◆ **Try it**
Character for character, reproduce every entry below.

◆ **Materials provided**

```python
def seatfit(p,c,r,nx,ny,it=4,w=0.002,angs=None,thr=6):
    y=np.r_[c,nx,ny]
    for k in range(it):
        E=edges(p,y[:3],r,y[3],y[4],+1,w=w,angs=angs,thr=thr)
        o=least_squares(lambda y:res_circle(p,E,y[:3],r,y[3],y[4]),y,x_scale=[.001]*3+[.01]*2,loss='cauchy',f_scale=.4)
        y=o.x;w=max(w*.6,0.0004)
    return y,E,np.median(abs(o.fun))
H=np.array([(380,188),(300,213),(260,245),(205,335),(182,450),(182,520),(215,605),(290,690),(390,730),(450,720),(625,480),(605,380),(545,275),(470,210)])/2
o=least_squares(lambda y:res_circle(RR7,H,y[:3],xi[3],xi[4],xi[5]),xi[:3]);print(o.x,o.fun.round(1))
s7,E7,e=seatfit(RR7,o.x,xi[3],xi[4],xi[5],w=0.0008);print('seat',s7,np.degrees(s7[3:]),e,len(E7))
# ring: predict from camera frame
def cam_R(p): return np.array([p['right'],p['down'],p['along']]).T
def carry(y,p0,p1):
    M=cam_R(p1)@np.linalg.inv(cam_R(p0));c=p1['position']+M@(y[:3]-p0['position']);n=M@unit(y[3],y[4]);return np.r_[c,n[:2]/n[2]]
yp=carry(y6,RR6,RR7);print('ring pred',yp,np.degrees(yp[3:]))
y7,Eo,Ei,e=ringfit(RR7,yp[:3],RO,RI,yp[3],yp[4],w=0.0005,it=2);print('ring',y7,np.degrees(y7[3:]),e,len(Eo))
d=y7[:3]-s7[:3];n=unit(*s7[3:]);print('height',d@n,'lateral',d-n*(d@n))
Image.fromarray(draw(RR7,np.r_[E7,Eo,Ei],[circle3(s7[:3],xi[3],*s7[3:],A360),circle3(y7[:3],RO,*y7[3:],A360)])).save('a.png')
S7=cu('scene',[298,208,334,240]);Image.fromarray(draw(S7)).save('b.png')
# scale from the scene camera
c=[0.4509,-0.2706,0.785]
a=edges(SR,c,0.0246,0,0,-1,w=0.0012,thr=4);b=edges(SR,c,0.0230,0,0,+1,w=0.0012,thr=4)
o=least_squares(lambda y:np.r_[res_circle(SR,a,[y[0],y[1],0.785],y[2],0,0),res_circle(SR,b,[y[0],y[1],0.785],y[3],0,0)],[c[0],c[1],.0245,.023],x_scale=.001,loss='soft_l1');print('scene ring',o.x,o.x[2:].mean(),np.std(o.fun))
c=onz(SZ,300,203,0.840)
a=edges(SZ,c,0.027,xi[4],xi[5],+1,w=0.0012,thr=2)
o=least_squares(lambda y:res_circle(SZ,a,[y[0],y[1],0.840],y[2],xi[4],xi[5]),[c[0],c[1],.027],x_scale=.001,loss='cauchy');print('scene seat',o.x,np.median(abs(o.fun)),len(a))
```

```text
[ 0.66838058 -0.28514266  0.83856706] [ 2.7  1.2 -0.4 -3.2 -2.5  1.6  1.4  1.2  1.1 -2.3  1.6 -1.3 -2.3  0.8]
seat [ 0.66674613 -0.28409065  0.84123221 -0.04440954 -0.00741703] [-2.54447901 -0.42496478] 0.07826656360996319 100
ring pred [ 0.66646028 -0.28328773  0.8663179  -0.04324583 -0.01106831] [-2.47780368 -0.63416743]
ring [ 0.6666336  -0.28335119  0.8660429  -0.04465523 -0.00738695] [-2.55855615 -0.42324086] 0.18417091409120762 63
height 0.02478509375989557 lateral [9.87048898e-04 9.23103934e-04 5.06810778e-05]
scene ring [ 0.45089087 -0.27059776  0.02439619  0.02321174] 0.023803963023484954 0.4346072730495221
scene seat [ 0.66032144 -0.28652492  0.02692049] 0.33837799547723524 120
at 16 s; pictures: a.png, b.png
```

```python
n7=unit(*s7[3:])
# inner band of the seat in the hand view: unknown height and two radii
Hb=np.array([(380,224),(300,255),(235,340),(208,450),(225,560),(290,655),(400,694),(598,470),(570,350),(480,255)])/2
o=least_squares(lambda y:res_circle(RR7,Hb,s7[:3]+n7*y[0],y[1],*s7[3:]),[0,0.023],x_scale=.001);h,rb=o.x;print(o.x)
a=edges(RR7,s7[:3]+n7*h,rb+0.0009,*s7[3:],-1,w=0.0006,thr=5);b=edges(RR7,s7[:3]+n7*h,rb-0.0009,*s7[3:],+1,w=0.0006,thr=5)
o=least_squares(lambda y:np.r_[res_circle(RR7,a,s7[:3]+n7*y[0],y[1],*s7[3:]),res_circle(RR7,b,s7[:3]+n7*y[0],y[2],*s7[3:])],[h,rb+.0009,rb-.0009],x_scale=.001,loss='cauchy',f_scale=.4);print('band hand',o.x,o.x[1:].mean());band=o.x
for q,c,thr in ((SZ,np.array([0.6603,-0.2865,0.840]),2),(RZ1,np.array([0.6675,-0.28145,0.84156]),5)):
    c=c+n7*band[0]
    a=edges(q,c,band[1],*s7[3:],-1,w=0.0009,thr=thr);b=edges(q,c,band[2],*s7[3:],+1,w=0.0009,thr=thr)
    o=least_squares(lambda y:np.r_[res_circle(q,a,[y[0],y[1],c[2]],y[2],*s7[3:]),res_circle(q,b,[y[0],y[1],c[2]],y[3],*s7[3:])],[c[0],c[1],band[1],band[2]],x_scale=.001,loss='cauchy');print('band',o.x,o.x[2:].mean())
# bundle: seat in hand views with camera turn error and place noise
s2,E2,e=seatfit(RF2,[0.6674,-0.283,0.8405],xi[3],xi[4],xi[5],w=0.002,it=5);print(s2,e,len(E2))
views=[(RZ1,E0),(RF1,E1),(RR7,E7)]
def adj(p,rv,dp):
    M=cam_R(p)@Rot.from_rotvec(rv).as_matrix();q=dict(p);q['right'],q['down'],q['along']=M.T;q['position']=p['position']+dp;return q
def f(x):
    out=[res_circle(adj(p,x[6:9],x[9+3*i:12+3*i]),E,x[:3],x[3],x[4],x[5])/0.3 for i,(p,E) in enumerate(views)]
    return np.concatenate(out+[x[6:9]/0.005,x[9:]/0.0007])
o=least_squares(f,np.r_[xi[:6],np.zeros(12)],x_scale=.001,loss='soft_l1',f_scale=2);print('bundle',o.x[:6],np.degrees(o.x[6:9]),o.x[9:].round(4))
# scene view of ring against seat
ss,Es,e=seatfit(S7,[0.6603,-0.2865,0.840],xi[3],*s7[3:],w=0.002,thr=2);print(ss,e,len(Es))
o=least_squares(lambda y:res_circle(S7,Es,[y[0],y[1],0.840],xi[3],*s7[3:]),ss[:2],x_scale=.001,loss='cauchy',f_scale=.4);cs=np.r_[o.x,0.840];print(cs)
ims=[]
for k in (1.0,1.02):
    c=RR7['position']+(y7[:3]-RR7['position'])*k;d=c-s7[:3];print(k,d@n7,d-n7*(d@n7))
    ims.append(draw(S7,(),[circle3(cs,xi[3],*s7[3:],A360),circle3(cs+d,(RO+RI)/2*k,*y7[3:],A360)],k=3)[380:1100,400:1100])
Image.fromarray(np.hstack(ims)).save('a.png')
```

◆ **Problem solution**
```python
def seatfit(p,c,r,nx,ny,it=4,w=0.002,angs=None,thr=6):
    y=np.r_[c,nx,ny]
    for k in range(it):
        E=edges(p,y[:3],r,y[3],y[4],+1,w=w,angs=angs,thr=thr)
        o=least_squares(lambda y:res_circle(p,E,y[:3],r,y[3],y[4]),y,x_scale=[.001]*3+[.01]*2,loss='cauchy',f_scale=.4)
        y=o.x;w=max(w*.6,0.0004)
    return y,E,np.median(abs(o.fun))
H=np.array([(380,188),(300,213),(260,245),(205,335),(182,450),(182,520),(215,605),(290,690),(390,730),(450,720),(625,480),(605,380),(545,275),(470,210)])/2
o=least_squares(lambda y:res_circle(RR7,H,y[:3],xi[3],xi[4],xi[5]),xi[:3]);print(o.x,o.fun.round(1))
s7,E7,e=seatfit(RR7,o.x,xi[3],xi[4],xi[5],w=0.0008);print('seat',s7,np.degrees(s7[3:]),e,len(E7))
# ring: predict from camera frame
def cam_R(p): return np.array([p['right'],p['down'],p['along']]).T
def carry(y,p0,p1):
    M=cam_R(p1)@np.linalg.inv(cam_R(p0));c=p1['position']+M@(y[:3]-p0['position']);n=M@unit(y[3],y[4]);return np.r_[c,n[:2]/n[2]]
yp=carry(y6,RR6,RR7);print('ring pred',yp,np.degrees(yp[3:]))
y7,Eo,Ei,e=ringfit(RR7,yp[:3],RO,RI,yp[3],yp[4],w=0.0005,it=2);print('ring',y7,np.degrees(y7[3:]),e,len(Eo))
d=y7[:3]-s7[:3];n=unit(*s7[3:]);print('height',d@n,'lateral',d-n*(d@n))
Image.fromarray(draw(RR7,np.r_[E7,Eo,Ei],[circle3(s7[:3],xi[3],*s7[3:],A360),circle3(y7[:3],RO,*y7[3:],A360)])).save('a.png')
S7=cu('scene',[298,208,334,240]);Image.fromarray(draw(S7)).save('b.png')
# scale from the scene camera
c=[0.4509,-0.2706,0.785]
a=edges(SR,c,0.0246,0,0,-1,w=0.0012,thr=4);b=edges(SR,c,0.0230,0,0,+1,w=0.0012,thr=4)
o=least_squares(lambda y:np.r_[res_circle(SR,a,[y[0],y[1],0.785],y[2],0,0),res_circle(SR,b,[y[0],y[1],0.785],y[3],0,0)],[c[0],c[1],.0245,.023],x_scale=.001,loss='soft_l1');print('scene ring',o.x,o.x[2:].mean(),np.std(o.fun))
c=onz(SZ,300,203,0.840)
a=edges(SZ,c,0.027,xi[4],xi[5],+1,w=0.0012,thr=2)
o=least_squares(lambda y:res_circle(SZ,a,[y[0],y[1],0.840],y[2],xi[4],xi[5]),[c[0],c[1],.027],x_scale=.001,loss='cauchy');print('scene seat',o.x,np.median(abs(o.fun)),len(a))
```

```text
[ 0.66838058 -0.28514266  0.83856706] [ 2.7  1.2 -0.4 -3.2 -2.5  1.6  1.4  1.2  1.1 -2.3  1.6 -1.3 -2.3  0.8]
seat [ 0.66674613 -0.28409065  0.84123221 -0.04440954 -0.00741703] [-2.54447901 -0.42496478] 0.07826656360996319 100
ring pred [ 0.66646028 -0.28328773  0.8663179  -0.04324583 -0.01106831] [-2.47780368 -0.63416743]
ring [ 0.6666336  -0.28335119  0.8660429  -0.04465523 -0.00738695] [-2.55855615 -0.42324086] 0.18417091409120762 63
height 0.02478509375989557 lateral [9.87048898e-04 9.23103934e-04 5.06810778e-05]
scene ring [ 0.45089087 -0.27059776  0.02439619  0.02321174] 0.023803963023484954 0.4346072730495221
scene seat [ 0.66032144 -0.28652492  0.02692049] 0.33837799547723524 120
at 16 s; pictures: a.png, b.png
```

```python
n7=unit(*s7[3:])
# inner band of the seat in the hand view: unknown height and two radii
Hb=np.array([(380,224),(300,255),(235,340),(208,450),(225,560),(290,655),(400,694),(598,470),(570,350),(480,255)])/2
o=least_squares(lambda y:res_circle(RR7,Hb,s7[:3]+n7*y[0],y[1],*s7[3:]),[0,0.023],x_scale=.001);h,rb=o.x;print(o.x)
a=edges(RR7,s7[:3]+n7*h,rb+0.0009,*s7[3:],-1,w=0.0006,thr=5);b=edges(RR7,s7[:3]+n7*h,rb-0.0009,*s7[3:],+1,w=0.0006,thr=5)
o=least_squares(lambda y:np.r_[res_circle(RR7,a,s7[:3]+n7*y[0],y[1],*s7[3:]),res_circle(RR7,b,s7[:3]+n7*y[0],y[2],*s7[3:])],[h,rb+.0009,rb-.0009],x_scale=.001,loss='cauchy',f_scale=.4);print('band hand',o.x,o.x[1:].mean());band=o.x
for q,c,thr in ((SZ,np.array([0.6603,-0.2865,0.840]),2),(RZ1,np.array([0.6675,-0.28145,0.84156]),5)):
    c=c+n7*band[0]
    a=edges(q,c,band[1],*s7[3:],-1,w=0.0009,thr=thr);b=edges(q,c,band[2],*s7[3:],+1,w=0.0009,thr=thr)
    o=least_squares(lambda y:np.r_[res_circle(q,a,[y[0],y[1],c[2]],y[2],*s7[3:]),res_circle(q,b,[y[0],y[1],c[2]],y[3],*s7[3:])],[c[0],c[1],band[1],band[2]],x_scale=.001,loss='cauchy');print('band',o.x,o.x[2:].mean())
# bundle: seat in hand views with camera turn error and place noise
s2,E2,e=seatfit(RF2,[0.6674,-0.283,0.8405],xi[3],xi[4],xi[5],w=0.002,it=5);print(s2,e,len(E2))
views=[(RZ1,E0),(RF1,E1),(RR7,E7)]
def adj(p,rv,dp):
    M=cam_R(p)@Rot.from_rotvec(rv).as_matrix();q=dict(p);q['right'],q['down'],q['along']=M.T;q['position']=p['position']+dp;return q
def f(x):
    out=[res_circle(adj(p,x[6:9],x[9+3*i:12+3*i]),E,x[:3],x[3],x[4],x[5])/0.3 for i,(p,E) in enumerate(views)]
    return np.concatenate(out+[x[6:9]/0.005,x[9:]/0.0007])
o=least_squares(f,np.r_[xi[:6],np.zeros(12)],x_scale=.001,loss='soft_l1',f_scale=2);print('bundle',o.x[:6],np.degrees(o.x[6:9]),o.x[9:].round(4))
# scene view of ring against seat
ss,Es,e=seatfit(S7,[0.6603,-0.2865,0.840],xi[3],*s7[3:],w=0.002,thr=2);print(ss,e,len(Es))
o=least_squares(lambda y:res_circle(S7,Es,[y[0],y[1],0.840],xi[3],*s7[3:]),ss[:2],x_scale=.001,loss='cauchy',f_scale=.4);cs=np.r_[o.x,0.840];print(cs)
ims=[]
for k in (1.0,1.02):
    c=RR7['position']+(y7[:3]-RR7['position'])*k;d=c-s7[:3];print(k,d@n7,d-n7*(d@n7))
    ims.append(draw(S7,(),[circle3(cs,xi[3],*s7[3:],A360),circle3(cs+d,(RO+RI)/2*k,*y7[3:],A360)],k=3)[380:1100,400:1100])
Image.fromarray(np.hstack(ims)).save('a.png')
```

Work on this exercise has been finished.